This question has been answered in Canada and the answer is yes-we will all have the same level of benefits and if you want additional benefits you will have to leave the country. In the United Kingdom, everyone has the same level of benefits except for those who buy additional benefits with private insurance.
In the United States, we have ostensibly said yes by providing the same level of benefits in our Medicaid and Medicare programs as private insurance. However, we have quietly reduced access in the Medicaid arena by paying physicians significantly less than what Medicare and private insurance pay. As a result of these reduced payments to physicians, many of the top specialists do not participate in the Medicaid plans, thereby reducing access to high-tech services and procedures. In certain states, the Medicare programs mandate generic drugs where there is a brand substitute.

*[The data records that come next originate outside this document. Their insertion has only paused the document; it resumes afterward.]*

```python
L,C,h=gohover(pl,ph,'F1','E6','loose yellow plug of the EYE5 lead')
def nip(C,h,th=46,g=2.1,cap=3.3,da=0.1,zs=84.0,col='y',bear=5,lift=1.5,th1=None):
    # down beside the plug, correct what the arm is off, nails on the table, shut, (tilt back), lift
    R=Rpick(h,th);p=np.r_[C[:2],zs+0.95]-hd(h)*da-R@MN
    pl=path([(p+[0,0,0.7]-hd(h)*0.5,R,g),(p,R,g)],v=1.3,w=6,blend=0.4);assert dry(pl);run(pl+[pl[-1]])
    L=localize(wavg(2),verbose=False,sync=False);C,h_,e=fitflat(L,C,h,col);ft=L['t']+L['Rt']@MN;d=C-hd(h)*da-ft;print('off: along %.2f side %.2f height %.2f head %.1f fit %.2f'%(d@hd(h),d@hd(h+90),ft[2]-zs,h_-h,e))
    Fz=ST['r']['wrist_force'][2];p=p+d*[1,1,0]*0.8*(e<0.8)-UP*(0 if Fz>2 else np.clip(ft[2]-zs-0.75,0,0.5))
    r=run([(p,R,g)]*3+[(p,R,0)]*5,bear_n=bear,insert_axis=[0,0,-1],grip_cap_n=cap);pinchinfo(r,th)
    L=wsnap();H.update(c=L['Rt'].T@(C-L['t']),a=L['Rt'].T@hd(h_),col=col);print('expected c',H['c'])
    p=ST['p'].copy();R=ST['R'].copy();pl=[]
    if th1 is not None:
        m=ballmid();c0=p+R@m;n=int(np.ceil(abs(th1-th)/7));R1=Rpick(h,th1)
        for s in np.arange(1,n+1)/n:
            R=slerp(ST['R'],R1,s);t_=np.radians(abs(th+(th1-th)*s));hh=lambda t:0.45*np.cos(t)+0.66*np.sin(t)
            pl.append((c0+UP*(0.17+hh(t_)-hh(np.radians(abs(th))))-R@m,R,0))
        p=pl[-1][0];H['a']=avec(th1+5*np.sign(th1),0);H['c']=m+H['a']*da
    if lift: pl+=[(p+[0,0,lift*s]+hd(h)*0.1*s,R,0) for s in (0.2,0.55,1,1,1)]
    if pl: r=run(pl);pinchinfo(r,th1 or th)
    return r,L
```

Until we decisively answer this question, state and federal budgets will continue to underfund Medicaid and the cost of these higher-tech procedures will continue to be borne by the private insurance marketplace. And as private insurance medical cost increases continue at the unsustainable double digits, the sooner we answer the question of whether Medicaid is going to have equal benefits to private insurance or not, the faster we can solve the current private insurance cost crisis.
This debate is happening right now as supporters of universal care and single payer systems are clearly in the camp of equal benefits for all. These supporters are also supporters of a national healthcare plan. People who oppose the national plan and universal health care implicity say there should be a different level of benefits going forward. Although one of the most difficult questions on our plates, we must answer it sooner than we think.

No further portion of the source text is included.